Bei seinen Worten begann es in meinem Bauch zu flattern und mein Herz schlug in vorfreudiger Erwartung auf Hochtouren.

Schönheit.

Nicht zu fassen, wie gelassen der Alkohol ihn machte.

Ich murmelte ebenfalls eine schnelle Verabschiedung, ehe ich das Telefonat beendete. Noch immer konnte ich es kaum fassen. Ich würde Logan gleich sehen!

Voller Nervosität sprintete ich zurück an unseren Tisch und wäre dabei fast erneut gestolpert, diesmal aber über meine eigenen Füße.

Am Tisch angekommen richteten sich alle Blicke sofort wieder auf mich und ich gab mir alle Mühe, nichts anmerken zu lassen. Doch leider konnte ich mich nicht so einfach davonstehlen. Denn ich war auf Poppy angewiesen, da ich nicht mit meinem eigenen Auto gekommen war, worüber ich mich in diesem Moment wirklich ärgerte.

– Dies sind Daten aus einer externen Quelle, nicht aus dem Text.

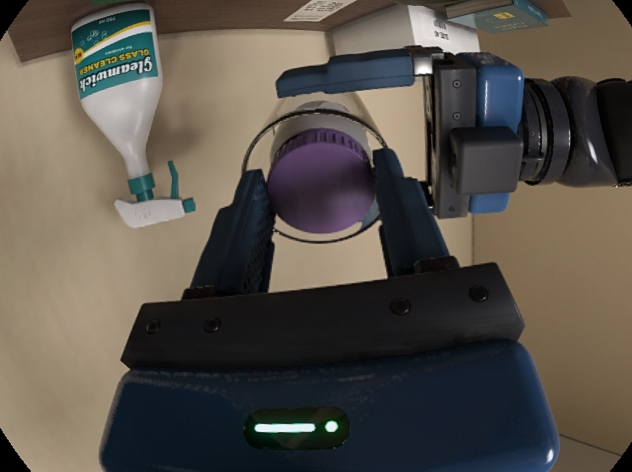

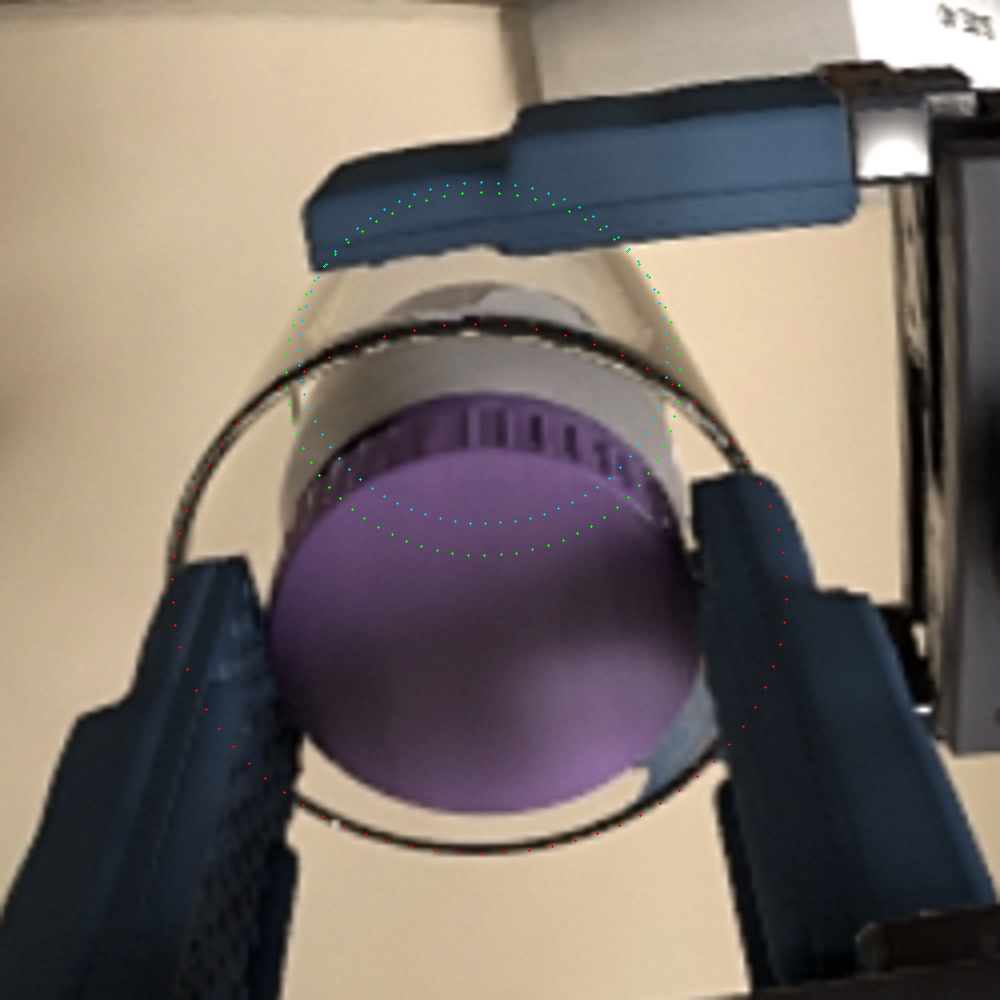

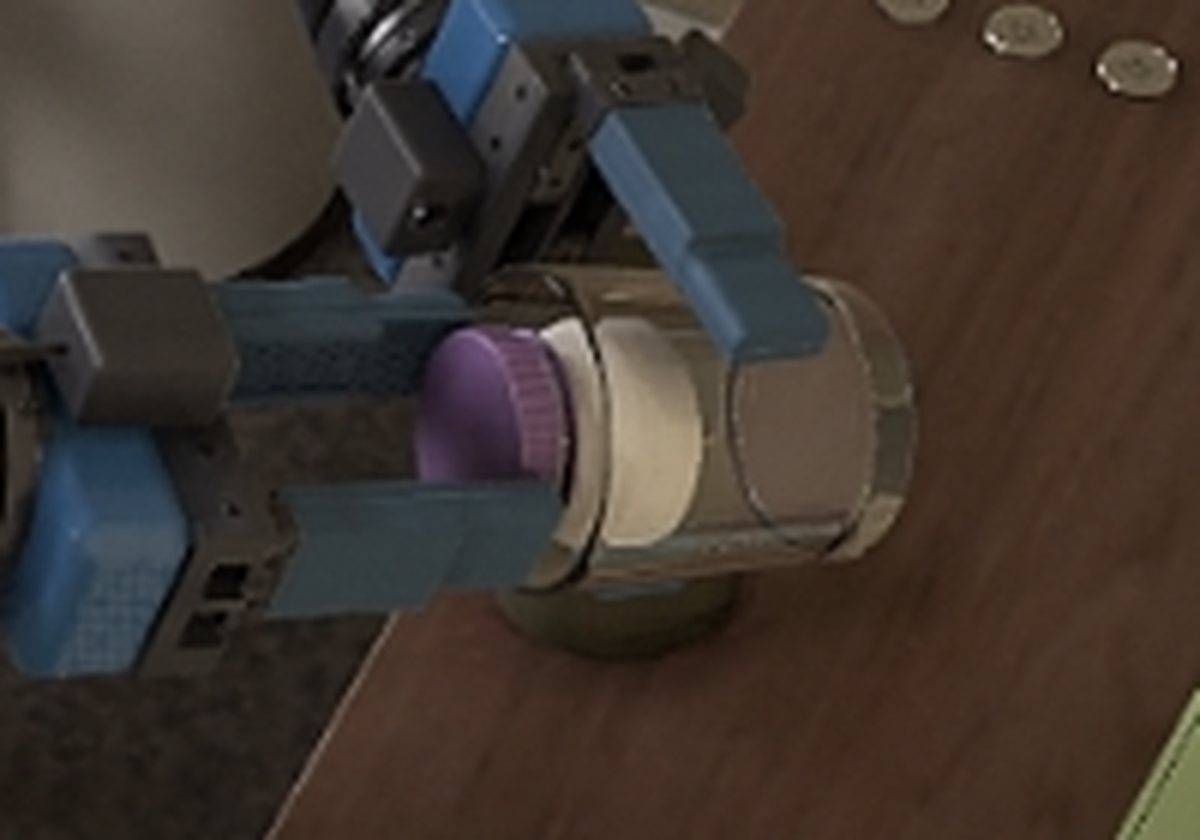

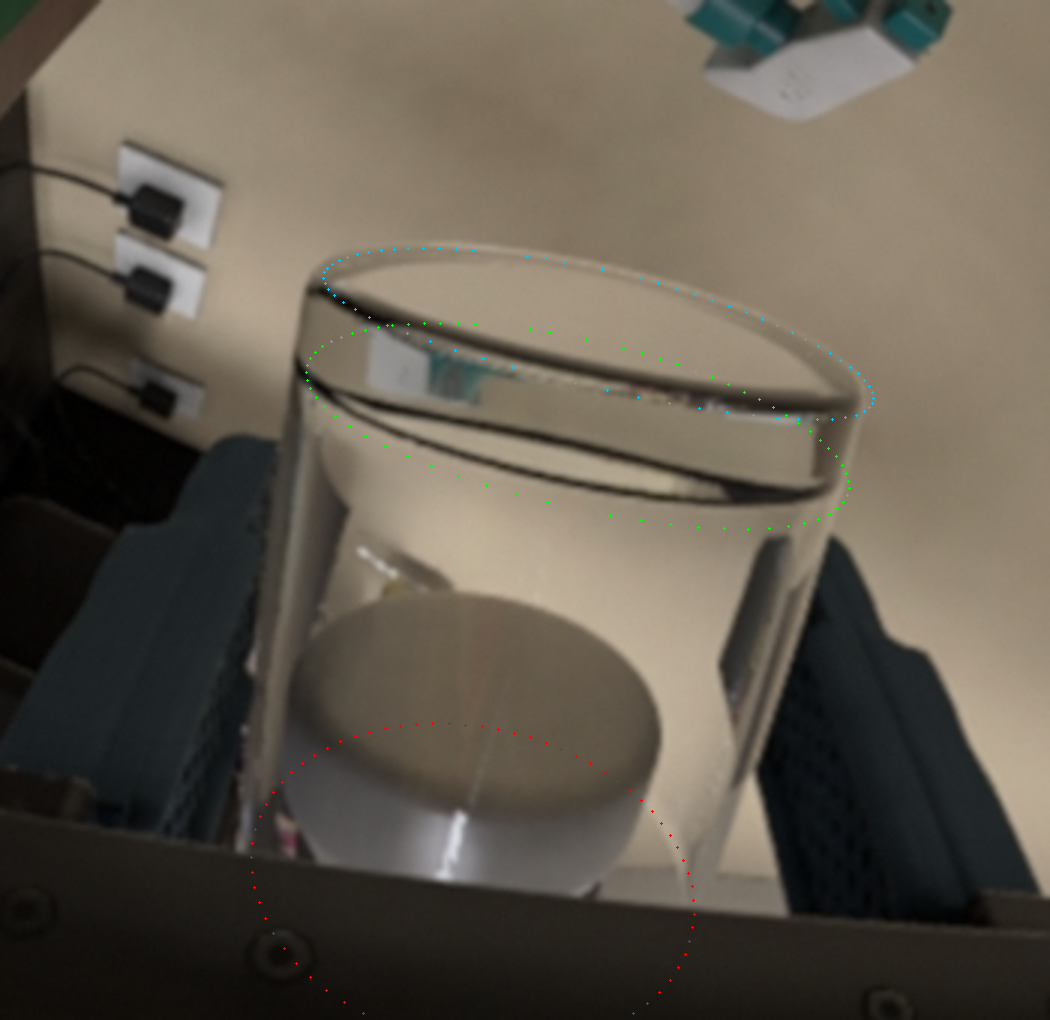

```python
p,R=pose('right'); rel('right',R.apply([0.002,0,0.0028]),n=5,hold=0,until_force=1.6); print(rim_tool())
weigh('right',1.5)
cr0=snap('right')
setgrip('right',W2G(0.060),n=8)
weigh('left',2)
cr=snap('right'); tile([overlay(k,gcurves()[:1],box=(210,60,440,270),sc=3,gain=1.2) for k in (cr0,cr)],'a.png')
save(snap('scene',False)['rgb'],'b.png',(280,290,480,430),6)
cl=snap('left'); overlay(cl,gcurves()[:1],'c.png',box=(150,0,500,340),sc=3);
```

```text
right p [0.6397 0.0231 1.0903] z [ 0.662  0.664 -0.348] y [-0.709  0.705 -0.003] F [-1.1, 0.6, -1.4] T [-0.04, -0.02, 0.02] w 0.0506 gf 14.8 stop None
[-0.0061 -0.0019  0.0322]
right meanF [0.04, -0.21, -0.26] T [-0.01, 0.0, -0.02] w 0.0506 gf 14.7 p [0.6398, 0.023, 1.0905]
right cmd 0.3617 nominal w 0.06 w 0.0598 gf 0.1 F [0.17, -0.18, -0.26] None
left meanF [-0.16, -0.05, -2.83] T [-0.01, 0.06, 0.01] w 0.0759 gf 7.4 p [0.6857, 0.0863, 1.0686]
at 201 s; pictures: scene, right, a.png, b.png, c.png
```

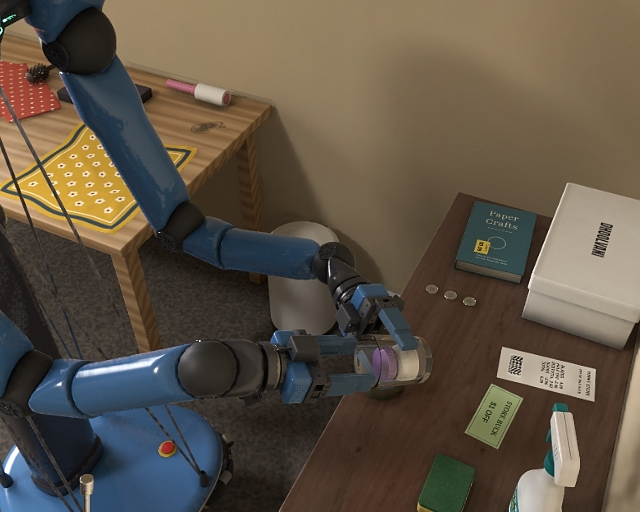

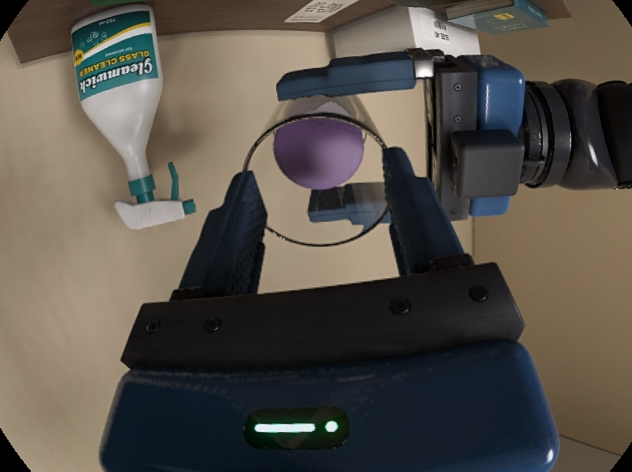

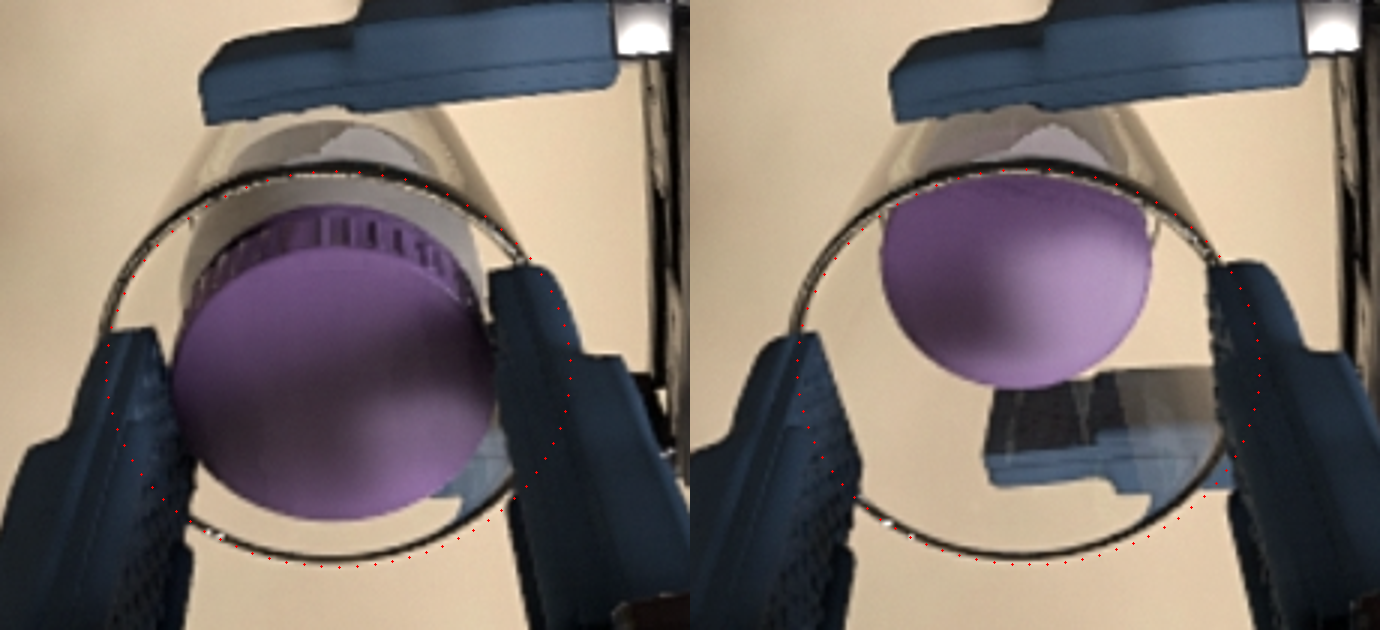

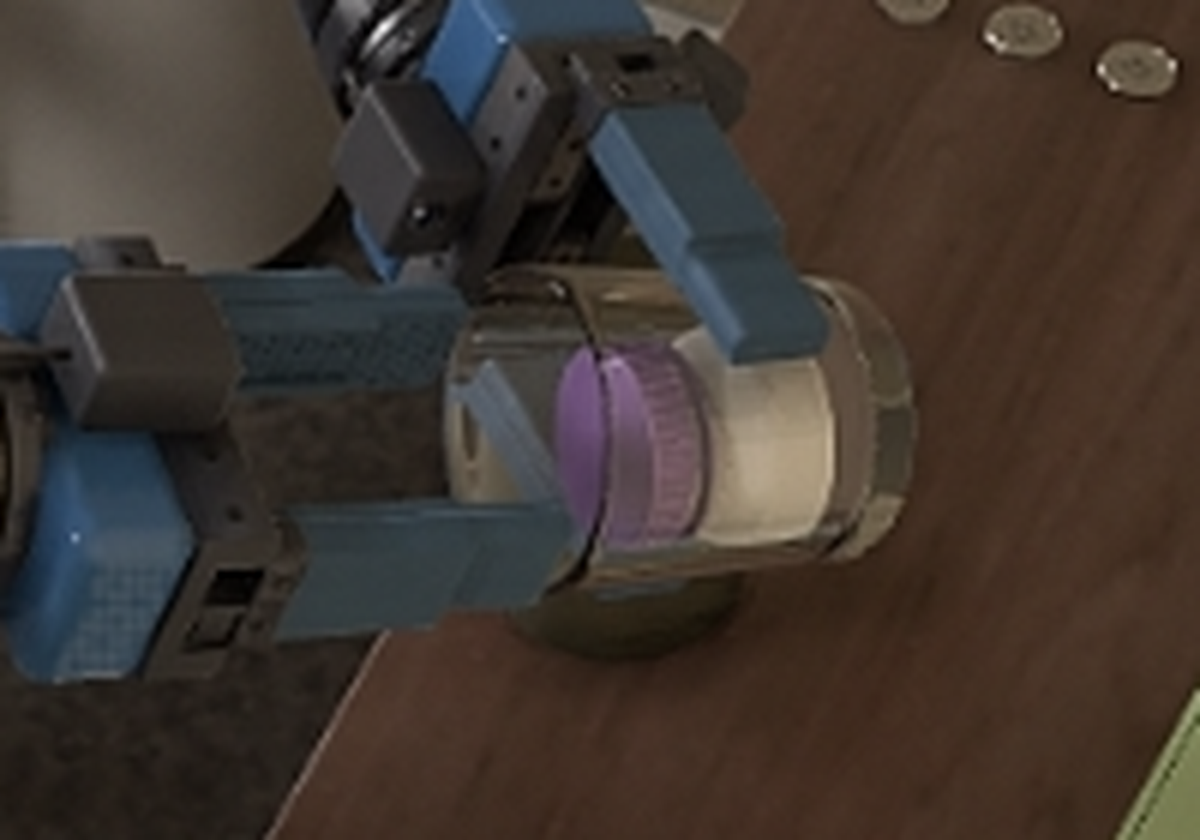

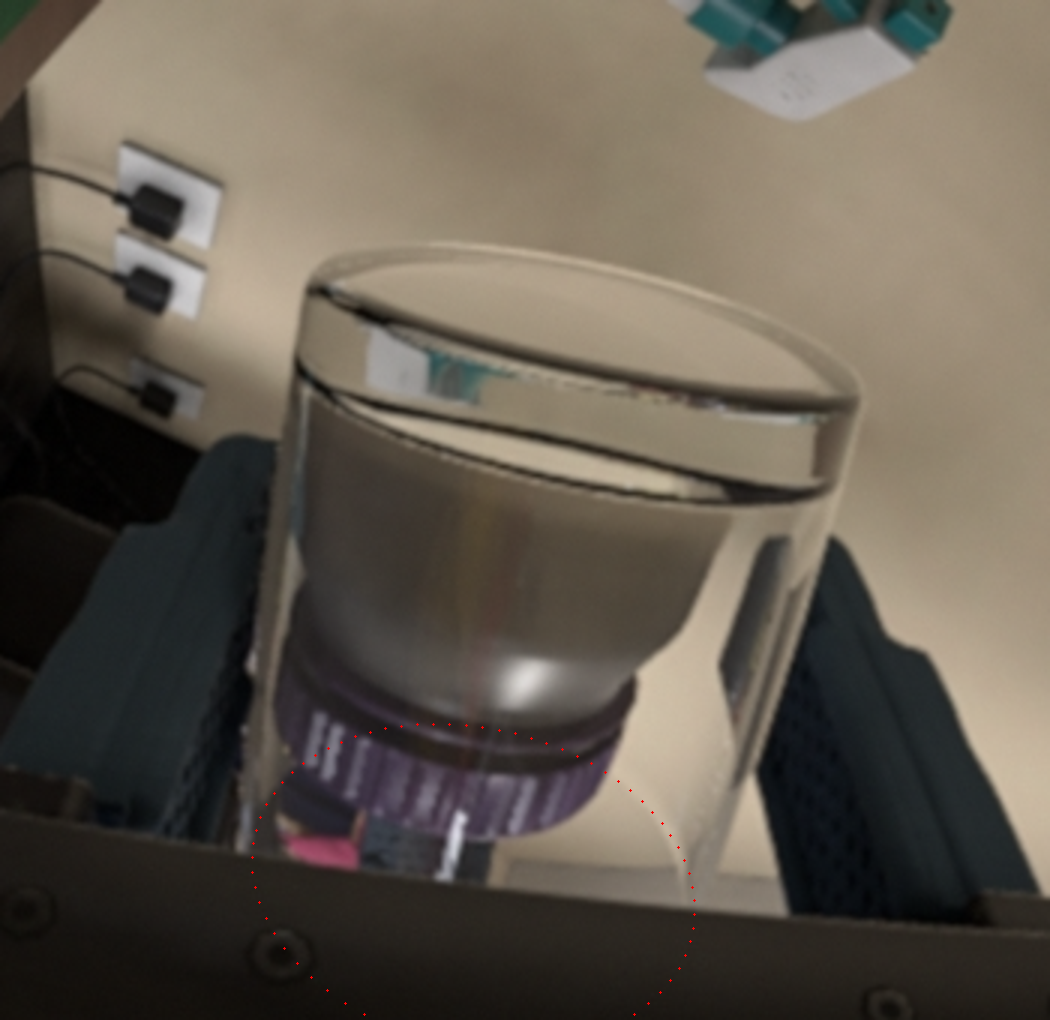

Und auch die anderen würden sicherlich wissen wollen, weshalb ich mich so früh aus dem Staub machte. So blieb mir gar keine andere Möglichkeit, als ihnen eine Lüge aufzutischen.

»Tut mir leid, Leute, aber ich muss schon wieder los.«

Dann wandte ich mich an meine beste Freundin.